She falls silent again, until Sam prompts her gently. "And then what happened?"

"They took me to their car and they apologized but they said they had to blindfold me, so I couldn't see where we were going." Dean doesn't guess Alex's heard any of this before, not from how hard he's hanging onto the arm of the couch. "When we got there, they took me into a building, an old warehouse, and when they took off the blindfold, Steven was there."

She turns back and focuses on Sam. "I knew him, of course, even though my father never spoke about… work. Everyone knew Steven, even then. He told me my father had been drinking and talking and telling everyone who would listen about his brilliant daughter and how she knew things, things that even people who'd been in the business all their lives didn't know."

"And he told me that things were getting out of hand, so he'd brought me to this place, so he could see if my father was right."

"Christ," Alex chokes out. "I swear to God, Christiane, if the old man wasn't dead already, I'd kill him for this."

Personally, Dean would have a few things to say about the husband, but he guesses the dad isn't coming off like a prince either.

Christiane crosses back over and takes Alex's hand. "I tried to explain that I was only a grad student, that I didn't know anything special. but Steven just said he would be back in the morning. Oh, and that the building was safe, he had security all around it. He left and I--I went a little crazy. I was terrified. They were with my mother and with you, Alex, and I didn't know where my father was and I didn't know anything." The hysteria from earlier is bubbling closer to the surface, mixed with a sort of fatalistic bitterness. "I spent all my life being the Smart One, the one who knew things, and when it counted, when it really counted I didn't know a goddamned thing that would help. Not about anything in that lab, not even in a general sense."

Sam's eyes flicker over to Dean and Jesus Christ, Dean's going to have to start smacking some sense into him, he can just tell.

"Everything I ever did," Christiane says, talking directly to Sam now. "Everything was ceramics. I was going to work on the shuttle, on the next generation space program. I was going to get out, get away from this place, take my mother and my brother and keep them safe. And, somehow, I blinked and I was standing in, in a meth lab, and I didn't know what to do."

Things are getting a little bit out of control, so Dean goes for the tension breaker. "I'm guessing this is where stuff gets really weird."

"Oh, God, yes," Christiane says, but she's not quite as hyped up anymore. "I turned around and there was this… well, I don't know what he was. He was small, and very very old, it seemed, and he asked me if I needed help."

"Not out of the goodness of his heart, am I right?" It's flip, but a little humor never hurts, that's Dean's motto, and it usually doesn't get him in too much trouble. Or at least, not so much that he can't get back out of it.

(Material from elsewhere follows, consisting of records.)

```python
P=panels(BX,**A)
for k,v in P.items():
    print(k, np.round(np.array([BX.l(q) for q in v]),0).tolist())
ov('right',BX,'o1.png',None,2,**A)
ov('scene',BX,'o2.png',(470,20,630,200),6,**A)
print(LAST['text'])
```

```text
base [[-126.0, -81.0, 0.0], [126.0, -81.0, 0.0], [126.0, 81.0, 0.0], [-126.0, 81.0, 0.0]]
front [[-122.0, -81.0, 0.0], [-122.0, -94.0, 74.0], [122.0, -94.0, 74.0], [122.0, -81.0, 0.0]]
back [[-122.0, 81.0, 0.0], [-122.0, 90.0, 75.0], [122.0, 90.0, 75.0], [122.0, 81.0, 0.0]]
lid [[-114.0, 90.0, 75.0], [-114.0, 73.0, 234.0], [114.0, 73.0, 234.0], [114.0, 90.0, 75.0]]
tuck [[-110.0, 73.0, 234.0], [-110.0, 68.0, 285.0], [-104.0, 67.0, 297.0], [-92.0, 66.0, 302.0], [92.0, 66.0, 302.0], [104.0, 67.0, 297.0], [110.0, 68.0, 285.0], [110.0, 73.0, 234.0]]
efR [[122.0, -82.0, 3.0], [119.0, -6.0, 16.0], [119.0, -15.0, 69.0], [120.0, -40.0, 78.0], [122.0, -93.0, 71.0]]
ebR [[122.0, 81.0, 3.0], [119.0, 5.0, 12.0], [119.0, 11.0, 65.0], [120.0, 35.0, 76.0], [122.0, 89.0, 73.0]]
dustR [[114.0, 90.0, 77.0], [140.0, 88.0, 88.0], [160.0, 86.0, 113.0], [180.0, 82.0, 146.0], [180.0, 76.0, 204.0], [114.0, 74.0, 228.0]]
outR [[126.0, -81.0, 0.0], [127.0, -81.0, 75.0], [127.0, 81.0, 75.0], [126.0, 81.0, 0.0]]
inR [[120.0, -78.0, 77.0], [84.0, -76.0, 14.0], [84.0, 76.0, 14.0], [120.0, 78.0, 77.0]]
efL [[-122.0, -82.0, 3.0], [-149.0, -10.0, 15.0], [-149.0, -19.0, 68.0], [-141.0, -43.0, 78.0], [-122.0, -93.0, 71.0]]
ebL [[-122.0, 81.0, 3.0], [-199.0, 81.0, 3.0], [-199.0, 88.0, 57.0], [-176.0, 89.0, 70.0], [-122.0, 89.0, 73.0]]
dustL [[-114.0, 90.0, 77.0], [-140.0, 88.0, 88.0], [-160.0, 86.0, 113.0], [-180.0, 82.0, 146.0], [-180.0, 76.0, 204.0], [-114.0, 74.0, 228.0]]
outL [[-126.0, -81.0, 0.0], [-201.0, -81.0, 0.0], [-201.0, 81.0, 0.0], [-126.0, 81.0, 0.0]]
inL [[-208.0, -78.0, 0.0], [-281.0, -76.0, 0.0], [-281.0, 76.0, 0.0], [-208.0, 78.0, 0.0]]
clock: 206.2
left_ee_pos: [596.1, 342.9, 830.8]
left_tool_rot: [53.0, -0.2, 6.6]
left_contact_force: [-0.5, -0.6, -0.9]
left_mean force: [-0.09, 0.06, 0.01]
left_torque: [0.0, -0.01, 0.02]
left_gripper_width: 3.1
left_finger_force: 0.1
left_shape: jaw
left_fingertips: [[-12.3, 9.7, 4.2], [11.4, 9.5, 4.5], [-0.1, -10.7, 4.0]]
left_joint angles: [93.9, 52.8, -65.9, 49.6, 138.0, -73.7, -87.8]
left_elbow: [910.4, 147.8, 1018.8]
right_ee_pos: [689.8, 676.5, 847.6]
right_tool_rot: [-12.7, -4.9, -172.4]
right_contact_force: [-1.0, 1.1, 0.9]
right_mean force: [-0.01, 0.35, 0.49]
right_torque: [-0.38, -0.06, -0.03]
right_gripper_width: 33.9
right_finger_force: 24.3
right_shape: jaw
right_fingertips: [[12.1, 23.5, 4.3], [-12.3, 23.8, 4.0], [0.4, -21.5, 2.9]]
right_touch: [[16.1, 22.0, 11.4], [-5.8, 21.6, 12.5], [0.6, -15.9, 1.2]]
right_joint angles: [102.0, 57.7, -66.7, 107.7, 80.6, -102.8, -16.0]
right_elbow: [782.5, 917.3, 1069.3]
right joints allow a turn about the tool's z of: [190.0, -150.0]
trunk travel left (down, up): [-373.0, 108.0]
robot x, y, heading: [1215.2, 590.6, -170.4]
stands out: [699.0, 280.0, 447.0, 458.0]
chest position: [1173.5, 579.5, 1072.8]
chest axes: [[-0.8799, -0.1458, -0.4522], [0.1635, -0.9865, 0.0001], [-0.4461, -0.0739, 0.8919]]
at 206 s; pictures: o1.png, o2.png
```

"No, he wanted something. Something precious, he said." Christiane half-shrugs. "The only thing I had was a locket I'd gotten for Quinceañera, really very cheap, but he took it and he… did what Steven had asked me to do, what my father had told everyone I could do."

"And…" Sam prompts.

"And when it happened the next night, I gave him my grandmother's watch," Christiane answers, matter-of-fact and calm, but it's less control and more like she's already dead, Dean thinks. "And the night after that, when I didn't have anything more to give him, he told me that he was patient. He'd wait until I had something precious to give him. He waited twelve years, exactly, and then he took... he took him right out of my lap."

She crumples down onto Alex, who's staring at her helplessly. Dean arches an eyebrow at Sam, who gives that half-shrug that says the chance of getting any more information is about even with getting caught in the backlash when everyone realizes how many secrets just got put out there for public consumption.

Dean nods and fishes a card out of his pocket.

"Ma'am," he says. "This is definitely the kind of thing we do." Christiane's head comes up and her face is so hopeful Dean feels like shit having to shut her down. "I don't know what this thing is, or what we can do about it, but it's definitely something that we can look into." He hands her the card. "We're gonna go check some stuff out; if you think of something more, or if anything else happens, you give us a call. Anything, no matter how unimportant you think it might be, okay?"

Sam echoes him--it's always a good idea to say the "call us, no, really" shit more than once--and they get the heck outta Dodge as quickly and quietly as they can, leave Christiane and Alex to their grief.

"So," Dean says, putting the key in the ignition and starting her up. "We've got a freaky little dude who cooks meth. Now that's not something you hear every day."

*

Sam scribbles the whole way back to the motel, muttering and mumbling in that freaktastic way of his where Dean's never sure if he's supposed to answer until he gets the bitchface thrown at him, but by the time they're in the parking lot, they've got a pretty good transcription of everything they heard.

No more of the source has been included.